En el mejor lugar en el peor momento
Confieso que siento la necesidad de explicarme mejor con quienes enfrentan la difícil tarea de leerme. Hasta ahora no había sentido esa sensación de rendir cuentas sobre lo que hago en estos lares, suponiendo que el ejercicio del privilegio de opinar es un acto de arrojo excluyente de explicaciones mayores.
En esta área difusa por definición de la economía y la política en la cual trabajo, las confusiones naturales de la materia se multiplican infinitamente cuando uno no logra la comunión mínima necesaria con el otro, a partir de lo cual es posible hacer las cosas elementales de la vida; en orden de prelación: comunicarse y cambiar desde ese ejercicio de comunicación ambiciosa. Esa explicación de lo que hago en la prensa es un relato largo, pero tiene un capítulo principal: mi tardío aprendizaje de la existencia de reglas de juego esenciales. Y en tanto, la ubicación frente al otro y sus cosas llena de ansiedad y cierta desesperación por evadir la futilidad de la comunicación de anécdotas menores, o que otros pueden contar mejor que yo.
Dicho de otra manera: no puedo soportar la liviandad en el tratamiento de temas complejos ni su descontextualización de los entornos en los cuales esos temas hallan su real significación. De allí surgen algunas de las explicaciones de los contenidos y las formas que he elegido para intentar seleccionar, comunicar y reflexionar lo que considero principal, urgente, inexcusable en las lecturas de la economía y la política. Explicación que comprende la selección de un equipo heterogéneo e inquietantemente díscolo para la norma de una empresa que vende información y razones.
Esas reglas…
Las reglas de juego son las relaciones establecidas entre los ciudadanos y la institucionalidad en torno a la cual se organizan las sociedades. Se plasman en contratos que por definición son imperfectos. Estas imperfecciones son utilizadas o padecidas por los ciudadanos en función de su capacidad de comprenderlas y el poder que tienen para especular con esos defectos y utilizarlos. Estoy convencido que la cohesión social y la expresión del potencial de cambio de una sociedad, y de la uruguaya en particular, es la sumatoria de la calidad de sus contratos. Y, en tanto de la capacidad de su regulación profesional. Pero, por sobre todas las cosas estoy convencido que esa esperanza se juega en la educación de ciudadanos lectores, capaces de comprender esa significación de los contratos, de exigir su calificación y sobre todo, de defenderlos evadiendo las lecturas simples u oblicuas.
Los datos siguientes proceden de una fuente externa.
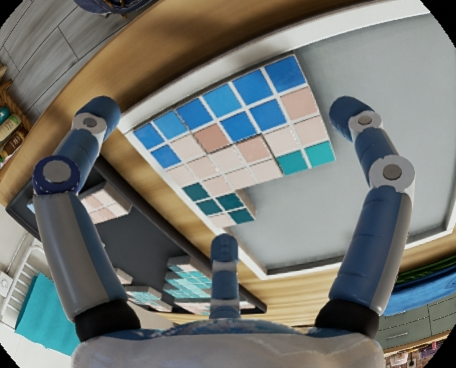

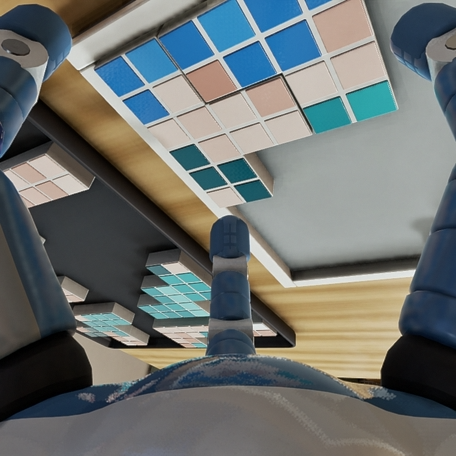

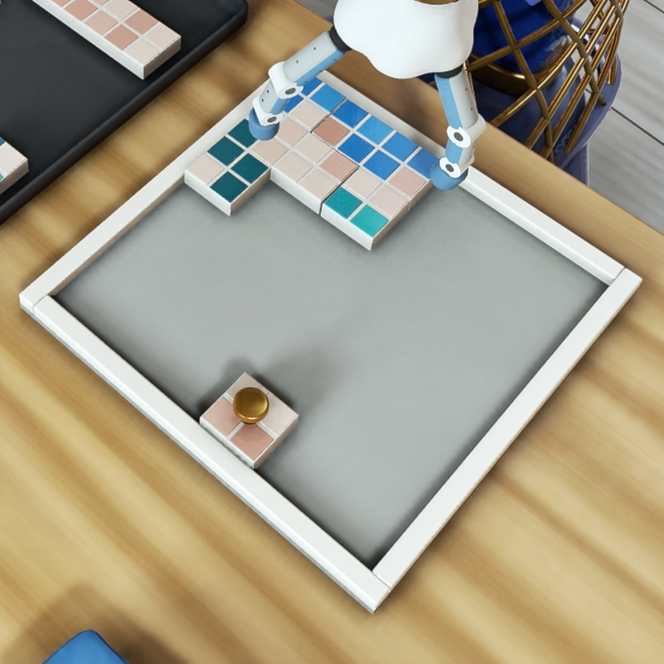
En el intento de jerarquizar y explicar estas cosas he trabajado estos últimos años. He desdeñado, en demasía quizás, la futilidad del análisis de los precios relativos y el discurso o los hechos de la economía vinculados demasiado a una historia del «productivismo» tradicional. He evadido el sex appel de la polítización o la judicialización de la economía. He tratado de utilizar las series de datos disponibles para mejorar la comunicación de hechos un tanto complejos, lo admito, con enormes dificultades personales para explicarme cuando me pasa algo similar a aquello que Foucault reclamaba para los nuevos historiadores: la capacidad de asombro o la beligerancia que emergen de los documentos, o de las series, cuando estos ya no jalonan una historia consabida sino que obligan al periodista o al analista a zambullirse en otras historias. Esas cuyo intento de relato puede resultar hasta agraviante para un lector de diario desprevenido y apurado aferrado comprensiblemente a sus códigos de comprensión disponibles.
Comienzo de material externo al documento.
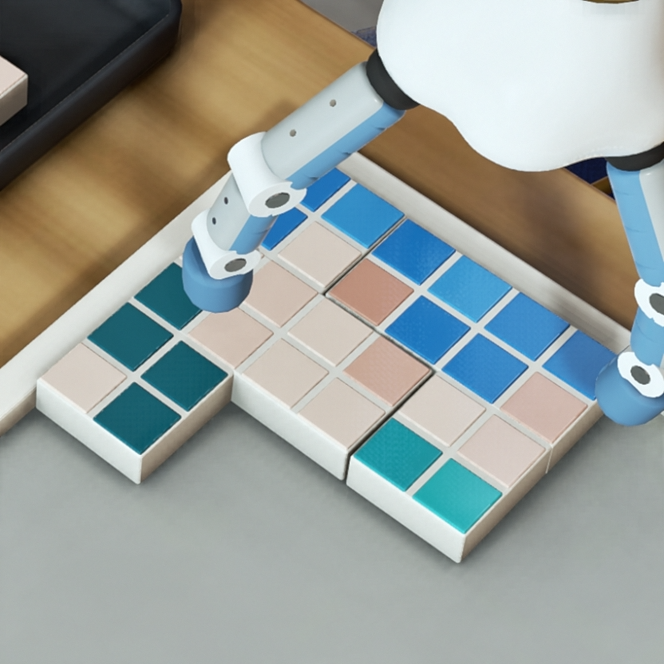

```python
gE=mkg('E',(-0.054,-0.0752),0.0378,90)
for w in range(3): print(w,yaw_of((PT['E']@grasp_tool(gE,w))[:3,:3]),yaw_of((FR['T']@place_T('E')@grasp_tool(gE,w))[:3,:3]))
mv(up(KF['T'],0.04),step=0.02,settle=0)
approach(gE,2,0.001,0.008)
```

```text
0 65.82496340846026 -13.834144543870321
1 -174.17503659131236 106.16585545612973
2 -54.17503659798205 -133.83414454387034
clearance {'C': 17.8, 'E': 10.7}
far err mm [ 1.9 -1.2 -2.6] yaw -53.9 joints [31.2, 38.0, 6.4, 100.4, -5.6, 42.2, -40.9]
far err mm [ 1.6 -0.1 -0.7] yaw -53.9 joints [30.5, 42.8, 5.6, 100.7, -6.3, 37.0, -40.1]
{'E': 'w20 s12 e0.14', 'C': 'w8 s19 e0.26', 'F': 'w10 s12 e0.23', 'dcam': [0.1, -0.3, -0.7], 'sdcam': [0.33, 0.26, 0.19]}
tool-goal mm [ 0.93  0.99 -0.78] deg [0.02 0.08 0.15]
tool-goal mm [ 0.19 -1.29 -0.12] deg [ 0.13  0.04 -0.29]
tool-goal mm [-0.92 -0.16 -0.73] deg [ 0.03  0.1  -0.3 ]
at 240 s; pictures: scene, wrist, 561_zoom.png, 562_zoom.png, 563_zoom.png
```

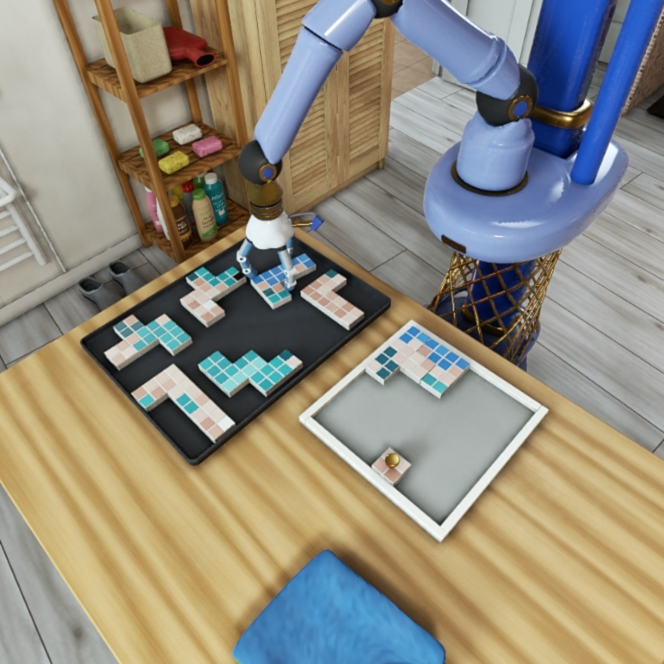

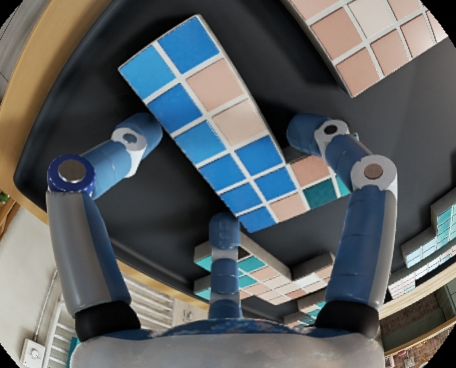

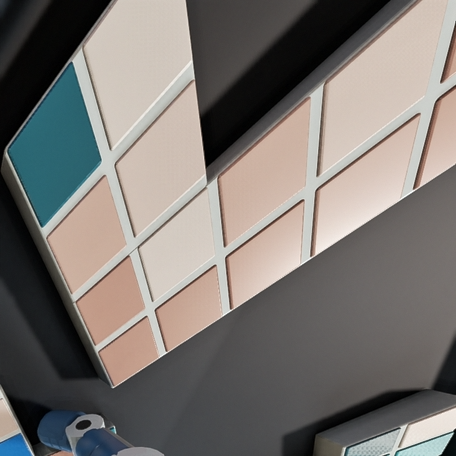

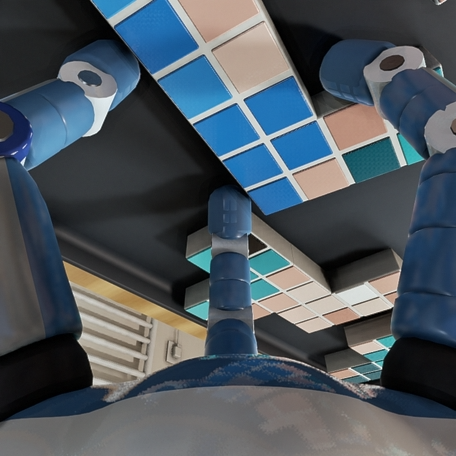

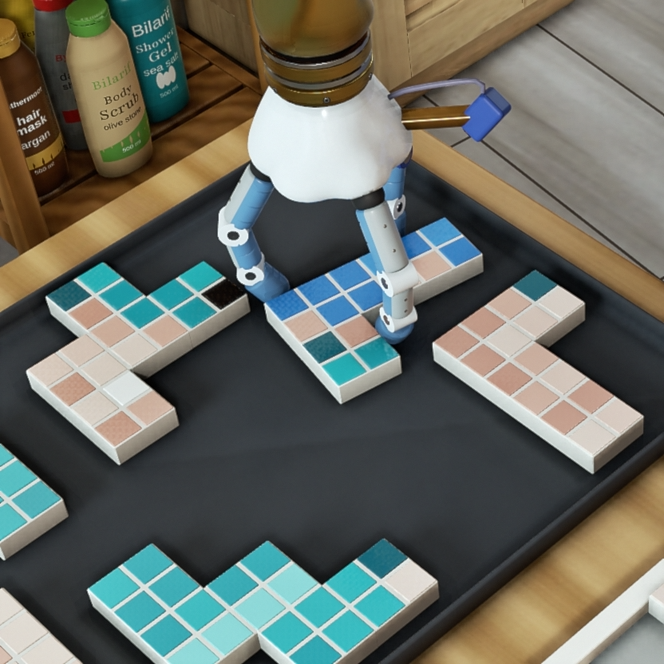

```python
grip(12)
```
Reivindicación e invitación a la complejidad
La historia reciente de la economía nacional está preñada de estas plataformas de buceo hacia lo desconocido para nuestros códigos usuales. ¿Cómo aceptaría el lector desprevenido sin un poco de furia, que alguien intente compartir con él las inferencias que tiene en su vida, por ejemplo, el monetarismo o la prospectiva del método de calificación de riesgo? Alejadas del simple interés de averiguar simplemente los futuros precios del dólar o las tasas de interés, buceando en cambio en aquel relato de la institucionalidad y la calidad de los contratos. Los comunicadores siempre estamos enfrentados al dilema de seducir o confrontar la capacidad del lector.
Estoy convencido que gran parte de los problemas que tiene este país tienen que ver con la renuncia de los periodistas desprendidos de las incumbencias naturales con las empresas que los albergan a provocar reacciones activas de los ciudadanos que se informan y relacionan entre sí a través de la oferta pública de comunicación dominante.
En esas intersecciones en las cuales la gente se relaciona con las elites es un lugar incómodo por naturaleza. Pero ese es, precisamente, el lugar y la razón que explica mi permanencia en los medios de comunicación masivos.